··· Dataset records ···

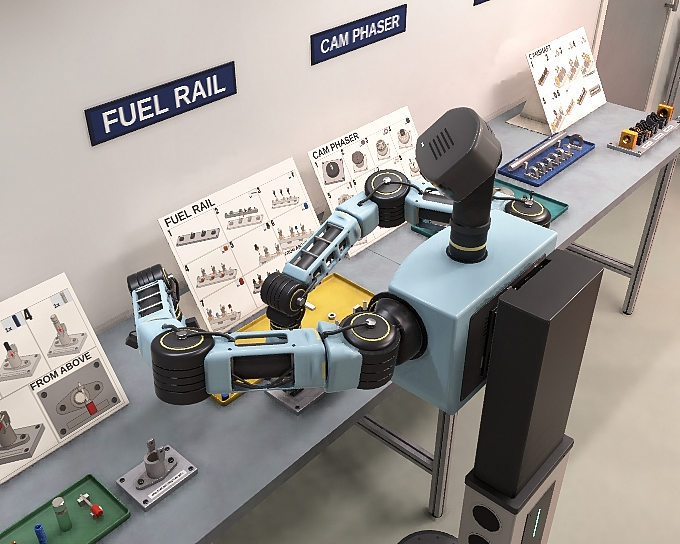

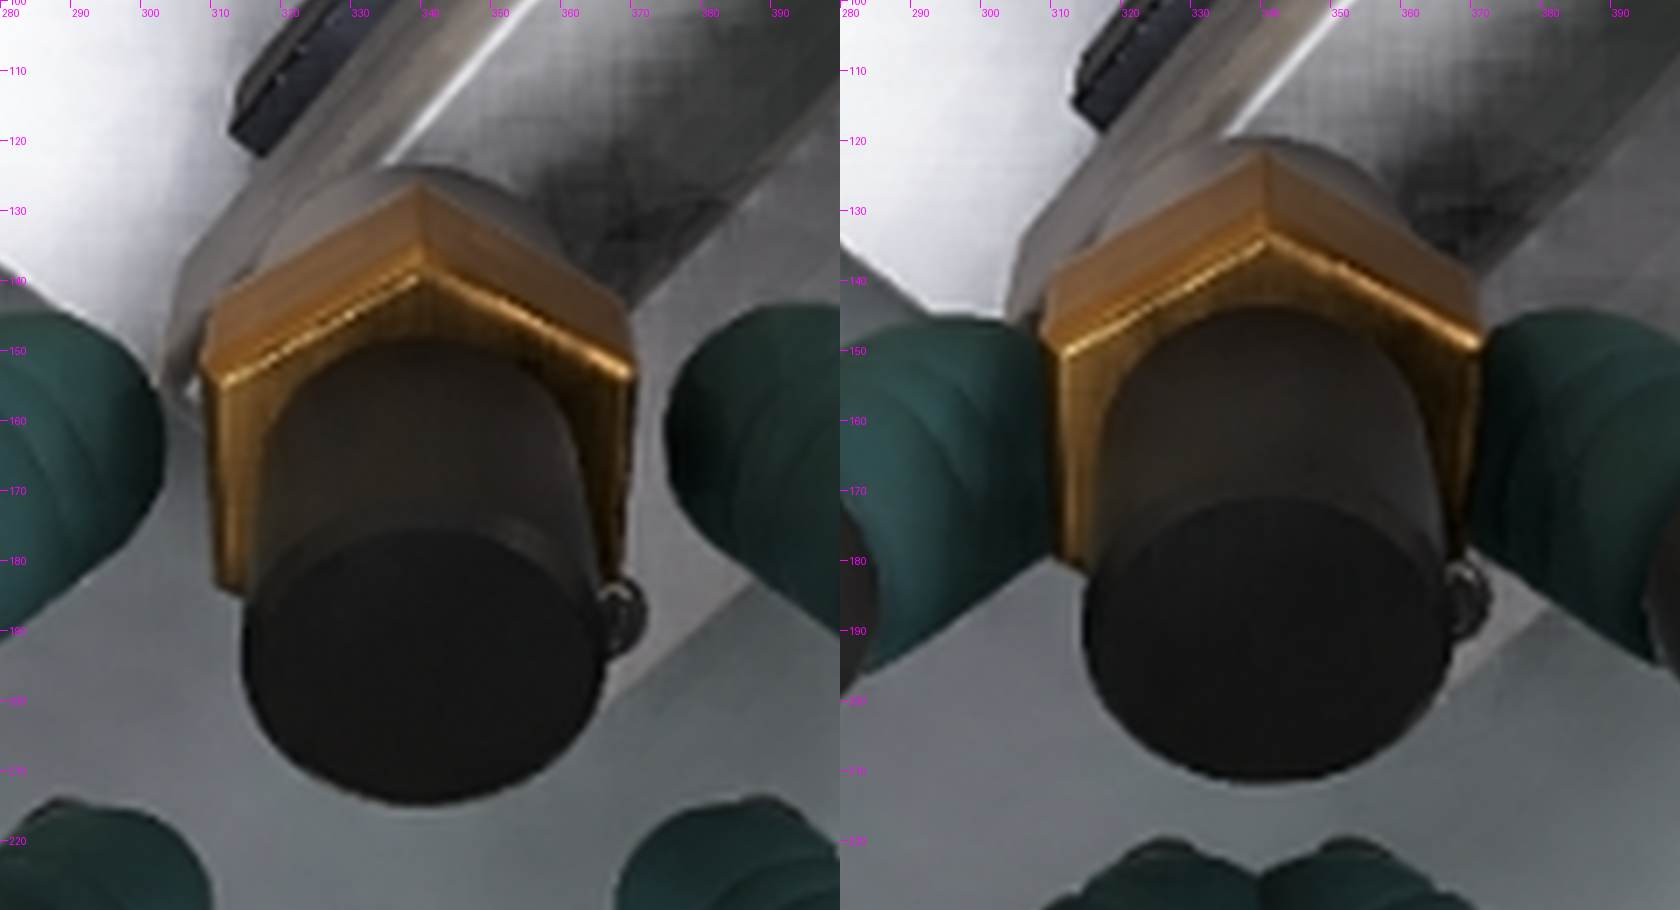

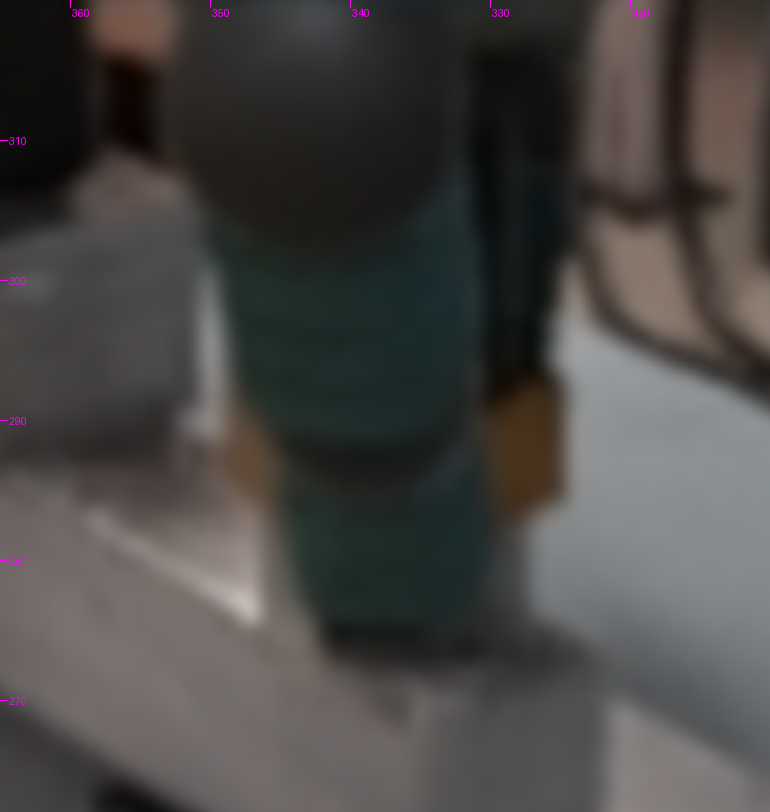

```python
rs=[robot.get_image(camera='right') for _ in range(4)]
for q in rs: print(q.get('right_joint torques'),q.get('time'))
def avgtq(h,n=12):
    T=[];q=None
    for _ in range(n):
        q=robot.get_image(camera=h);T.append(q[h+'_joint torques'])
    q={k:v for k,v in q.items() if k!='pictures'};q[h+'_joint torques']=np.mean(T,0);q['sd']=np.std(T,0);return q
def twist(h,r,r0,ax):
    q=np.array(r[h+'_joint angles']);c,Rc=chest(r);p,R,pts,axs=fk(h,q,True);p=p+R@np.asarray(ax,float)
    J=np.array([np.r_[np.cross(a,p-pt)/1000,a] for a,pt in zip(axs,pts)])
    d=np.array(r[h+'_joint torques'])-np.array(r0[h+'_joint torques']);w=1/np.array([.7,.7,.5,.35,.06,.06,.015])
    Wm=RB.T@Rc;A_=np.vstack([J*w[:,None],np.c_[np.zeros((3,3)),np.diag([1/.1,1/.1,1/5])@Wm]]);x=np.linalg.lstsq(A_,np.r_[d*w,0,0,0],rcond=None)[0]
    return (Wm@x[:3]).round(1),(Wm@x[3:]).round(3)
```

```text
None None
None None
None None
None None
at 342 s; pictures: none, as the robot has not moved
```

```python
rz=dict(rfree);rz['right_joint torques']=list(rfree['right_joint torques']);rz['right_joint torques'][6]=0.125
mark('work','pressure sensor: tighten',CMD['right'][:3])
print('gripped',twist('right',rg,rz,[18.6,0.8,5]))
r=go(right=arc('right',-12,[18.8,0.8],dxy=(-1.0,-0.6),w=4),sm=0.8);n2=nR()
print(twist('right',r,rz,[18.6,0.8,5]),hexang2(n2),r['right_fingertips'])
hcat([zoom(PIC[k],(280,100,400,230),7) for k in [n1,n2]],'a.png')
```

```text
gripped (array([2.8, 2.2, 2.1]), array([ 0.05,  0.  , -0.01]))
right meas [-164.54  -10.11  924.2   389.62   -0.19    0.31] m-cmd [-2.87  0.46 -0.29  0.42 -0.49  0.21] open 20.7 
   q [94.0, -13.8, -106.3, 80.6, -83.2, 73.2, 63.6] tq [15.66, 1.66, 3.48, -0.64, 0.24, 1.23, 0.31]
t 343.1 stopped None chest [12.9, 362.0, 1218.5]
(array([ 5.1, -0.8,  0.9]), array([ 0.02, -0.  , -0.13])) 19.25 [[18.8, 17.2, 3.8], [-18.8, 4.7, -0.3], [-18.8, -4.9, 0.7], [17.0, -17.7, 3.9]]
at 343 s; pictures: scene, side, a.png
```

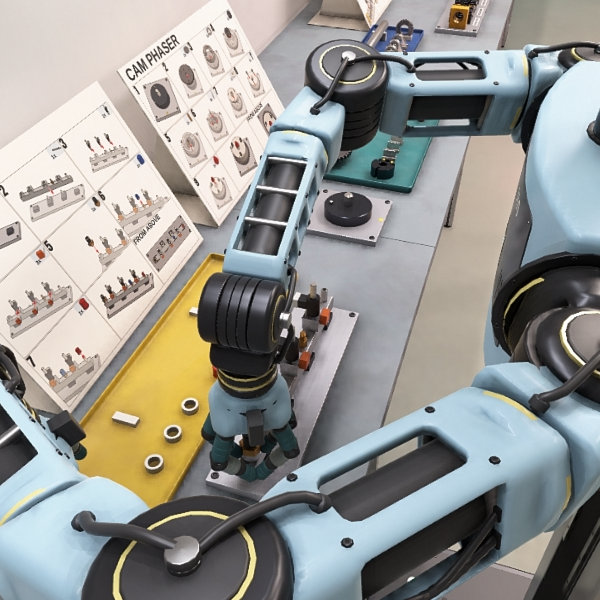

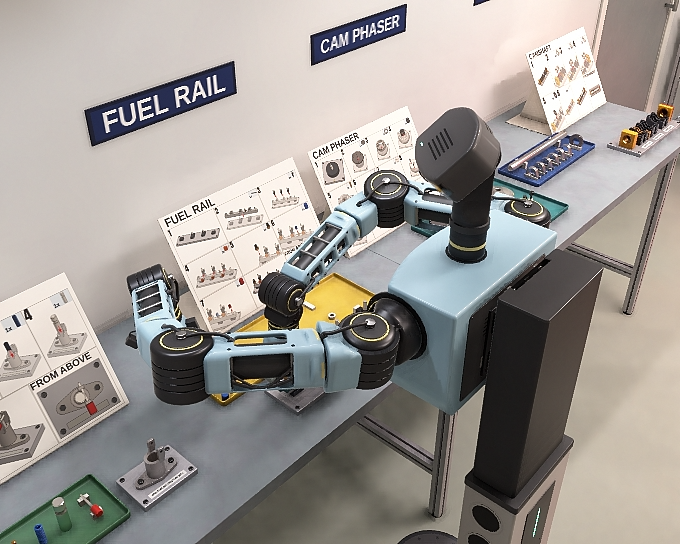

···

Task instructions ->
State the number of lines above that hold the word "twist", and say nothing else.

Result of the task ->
3